You’re response in the decision theory case was that there’s no way that a rational agent could be in that epistemic state. But we can just stipulate it for the purpose of the hypothetical.
In addition, the scenario doesn’t require absurdly low odds. Suppose that a demon has a 70% chance of creating people who will chop their legs off. You’ve been created and your actions will affect no one else. FDT implies that you have strong reason to chop your legs off even though it doesn’t benefit you at all.
I did not say this.
OK, in that case, the agent in the hypothetical should probably consider whether they are in a short-lived simulation.
No, it might say that, depending on (among other things) what exactly it means to value your own existence.
It means your preference ordering says that it’s very good for you to be alive.
We can stipulate that you get decisive evidence that you’re not in a simulation.
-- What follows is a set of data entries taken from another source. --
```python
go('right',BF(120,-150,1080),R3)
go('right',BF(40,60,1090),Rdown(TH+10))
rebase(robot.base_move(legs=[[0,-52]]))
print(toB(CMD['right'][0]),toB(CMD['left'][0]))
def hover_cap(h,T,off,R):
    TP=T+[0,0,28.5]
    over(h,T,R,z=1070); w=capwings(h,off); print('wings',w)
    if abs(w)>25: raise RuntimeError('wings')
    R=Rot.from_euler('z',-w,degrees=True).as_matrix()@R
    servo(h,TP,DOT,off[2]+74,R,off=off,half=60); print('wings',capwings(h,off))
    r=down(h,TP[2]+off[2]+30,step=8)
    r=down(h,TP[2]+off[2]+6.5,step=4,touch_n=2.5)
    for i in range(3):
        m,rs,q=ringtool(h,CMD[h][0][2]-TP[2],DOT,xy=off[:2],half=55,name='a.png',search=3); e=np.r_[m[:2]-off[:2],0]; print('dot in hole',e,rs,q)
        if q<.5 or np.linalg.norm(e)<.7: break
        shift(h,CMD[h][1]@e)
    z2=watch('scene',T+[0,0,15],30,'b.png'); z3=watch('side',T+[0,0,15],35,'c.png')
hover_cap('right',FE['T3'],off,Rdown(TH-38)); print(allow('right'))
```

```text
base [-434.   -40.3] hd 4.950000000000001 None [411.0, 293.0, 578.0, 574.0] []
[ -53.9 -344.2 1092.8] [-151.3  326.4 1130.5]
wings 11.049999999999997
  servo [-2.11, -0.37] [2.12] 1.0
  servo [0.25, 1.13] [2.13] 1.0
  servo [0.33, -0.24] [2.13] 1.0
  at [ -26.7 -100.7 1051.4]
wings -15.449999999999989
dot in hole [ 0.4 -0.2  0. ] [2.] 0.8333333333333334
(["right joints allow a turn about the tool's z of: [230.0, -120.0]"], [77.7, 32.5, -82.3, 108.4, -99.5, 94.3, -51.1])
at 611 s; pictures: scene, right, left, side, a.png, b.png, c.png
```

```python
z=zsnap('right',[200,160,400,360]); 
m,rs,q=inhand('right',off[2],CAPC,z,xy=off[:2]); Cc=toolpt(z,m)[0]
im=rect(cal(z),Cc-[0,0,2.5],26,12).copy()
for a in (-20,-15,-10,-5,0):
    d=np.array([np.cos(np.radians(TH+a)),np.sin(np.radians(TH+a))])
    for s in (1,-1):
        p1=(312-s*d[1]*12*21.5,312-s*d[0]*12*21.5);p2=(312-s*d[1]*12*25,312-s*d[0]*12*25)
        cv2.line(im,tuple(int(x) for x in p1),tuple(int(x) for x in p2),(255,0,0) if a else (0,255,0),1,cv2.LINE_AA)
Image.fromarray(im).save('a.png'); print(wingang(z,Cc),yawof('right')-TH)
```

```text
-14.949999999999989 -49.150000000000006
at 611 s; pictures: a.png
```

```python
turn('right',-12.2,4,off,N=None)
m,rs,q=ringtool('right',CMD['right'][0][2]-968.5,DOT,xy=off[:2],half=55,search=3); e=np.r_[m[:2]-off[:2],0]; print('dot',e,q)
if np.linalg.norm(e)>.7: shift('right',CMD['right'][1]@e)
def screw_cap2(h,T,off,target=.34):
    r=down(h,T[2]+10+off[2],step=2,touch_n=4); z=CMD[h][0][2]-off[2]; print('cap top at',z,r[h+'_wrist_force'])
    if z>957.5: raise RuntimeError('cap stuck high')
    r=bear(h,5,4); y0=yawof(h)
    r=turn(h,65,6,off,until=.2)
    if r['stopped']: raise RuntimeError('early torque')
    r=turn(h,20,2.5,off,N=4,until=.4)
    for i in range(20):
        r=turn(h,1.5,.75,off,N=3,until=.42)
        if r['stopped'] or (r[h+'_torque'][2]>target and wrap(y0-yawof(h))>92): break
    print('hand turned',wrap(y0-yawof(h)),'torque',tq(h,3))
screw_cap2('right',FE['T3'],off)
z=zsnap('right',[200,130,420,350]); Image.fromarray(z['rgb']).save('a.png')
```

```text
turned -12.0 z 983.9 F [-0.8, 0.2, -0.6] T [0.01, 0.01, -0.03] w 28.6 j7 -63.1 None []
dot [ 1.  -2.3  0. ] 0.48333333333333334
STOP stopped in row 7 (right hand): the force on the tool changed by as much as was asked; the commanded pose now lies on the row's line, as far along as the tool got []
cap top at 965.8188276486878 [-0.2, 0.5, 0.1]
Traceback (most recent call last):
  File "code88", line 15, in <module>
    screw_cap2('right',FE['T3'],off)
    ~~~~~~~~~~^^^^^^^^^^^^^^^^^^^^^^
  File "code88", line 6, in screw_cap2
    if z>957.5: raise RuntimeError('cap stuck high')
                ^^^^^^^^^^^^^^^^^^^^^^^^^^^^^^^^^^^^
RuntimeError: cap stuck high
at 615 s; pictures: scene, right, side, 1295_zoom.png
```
So then chop your legs off if you care about maximizing your total amount of experience of being alive across the multiverse (though maybe check that your measure of such experience is well-defined before doing so), or don’t chop them off if you care about maximizing the fraction of high-quality subjective experience of being alive that you have.
This seems more like an anthropics issue than a question where you need any kind of fancy decision theory though. It’s probably better to start by understanding decision theory without examples that involve existence or not, since those introduce a bunch of weird complications about the nature of the multiverse and what it even means to exist (or fail to exist) in the first place.
Let’s stipulate you have good evidence that you are the only being in the universe, and no one else will exist in the future. You don’t care about what happens to anyone else.
OK. Simultaneously believing that and believing the truth of the original setup seems dangerously close to believing a contradiction.
But anyway, you don’t really need all those stipulations to decide not to chop your legs off; just don’t do that if you value your legs. (You also don’t need FDT to see that you should defect against CooperateBot in a prisoner’s dilemma, though of course FDT will give the same answer.)
A couple of general points to keep in mind when dealing with thought experiments that involve thorny or exotic questions of (non-)existence:
“Entities that don’t exist don’t care that they don’t exist” is a vacuously true, for most ordinary definitions of non-existence. If you fail to exist as a result of your decision process, that’s generally not a problem for you, unless you also have unusual preferences over or beliefs about the precise nature of existence and non-existence.[1]
If you make the universe inconsistent as a result of your decision process, that’s also not a problem for you (or for your decision process). Though it may be a problem for the universe creator, which in the case of a thought experiment could be said to be the author of that thought experiment.
An even simpler view is that logically inconsistent universes don’t actually exist at all—what would it even mean for there to be a universe (or even a thought experiment) in which, say, 1 + 2 = 4? Though if you accepted the simpler view, you’d probably also be a physicalist.
I continue to advise you to avoid confidently pontificating on decision theory thought experiments that directly involve non-existence, until you are more practiced at applying them correctly in ordinary situations.